Launched in 2016, San Francisco-based GoGo Grandparent offers a toll-free number that people without smartphones can call to schedule a ride with Uber or Lyft. The company’s main customers are elderly and disabled people who use the service to coordinate rides to see their physicians, run errands or visit friends and family.

This is obviously good and important work. But state busybodies are having none of it. Earlier this year, the CPED fined the outfit $10,000 and ordered it to obtain a permit to operate as a transportation network company. Never mind that the company doesn’t drive anyone. It simply helps the disabled and needy seniors arrange for transportation.
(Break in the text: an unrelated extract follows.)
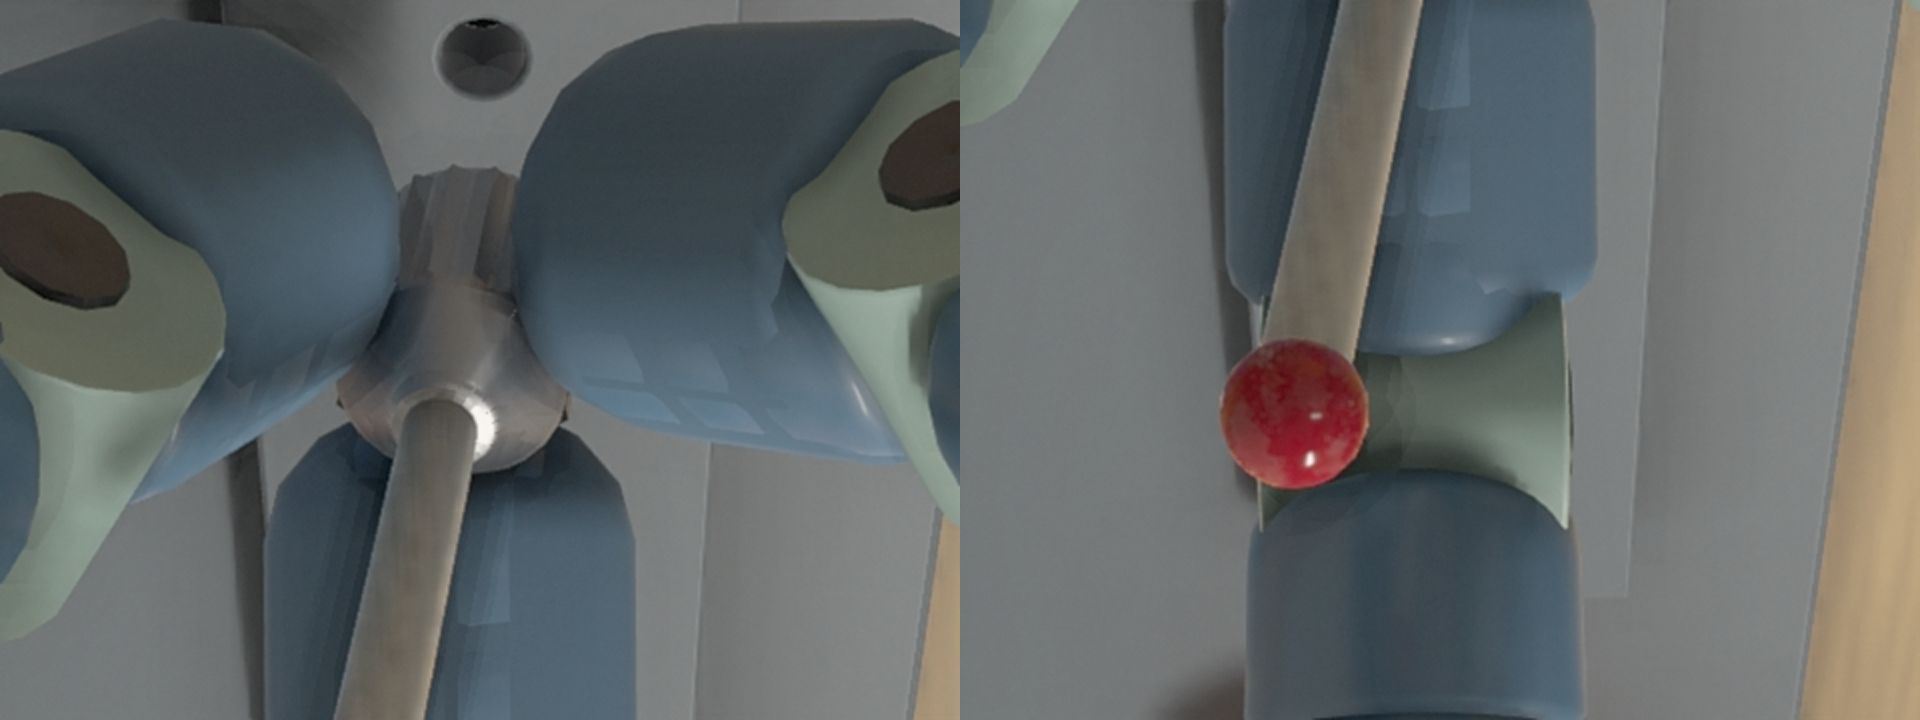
As Reason notes, the permit requirement would force the company to get $1 million liability insurance for its nonexistent vehicles, as well as provide lists to the state of its nonexistent drivers.

The bureaucrats argue that GoGo Grandparent is subject to a California law that defines for-hire ride services as any “person engaged in the transportation of persons by motor vehicle for compensation.” In regulatory filings, Reason notes, the commission has cited the Merriam-Webster definition of “engaged” as “involved in (the) activity.”

But this makes absolutely no sense. As the company noted in its appeal, it neither employs nor contracts with drivers. “For the (Public Utilities Commission) to regulate them would be equivalent to regulating a smartphone or the Google Alexa Device or a computer code,” a company filing notes.

In August, an administrative law judge correctly upheld GoGo Grandparent’s appeal, writing that if the regulatory agency’s generous definition of the word “engaged” were accepted, the members of the CPED themselves might also be considered a for-hire transportation service.

Since then, however, the agency has hit the stall button — perhaps out of sheer embarrassment for starting the regulatory action in the first place. State officials have offered no public pronouncements about why they would seek to make it more difficult for the elderly and visually impaired to find transportation. Perhaps it’s just for sport.

A vote on the matter is now scheduled for December. For more on this story, look up “dumb” in your dictionary.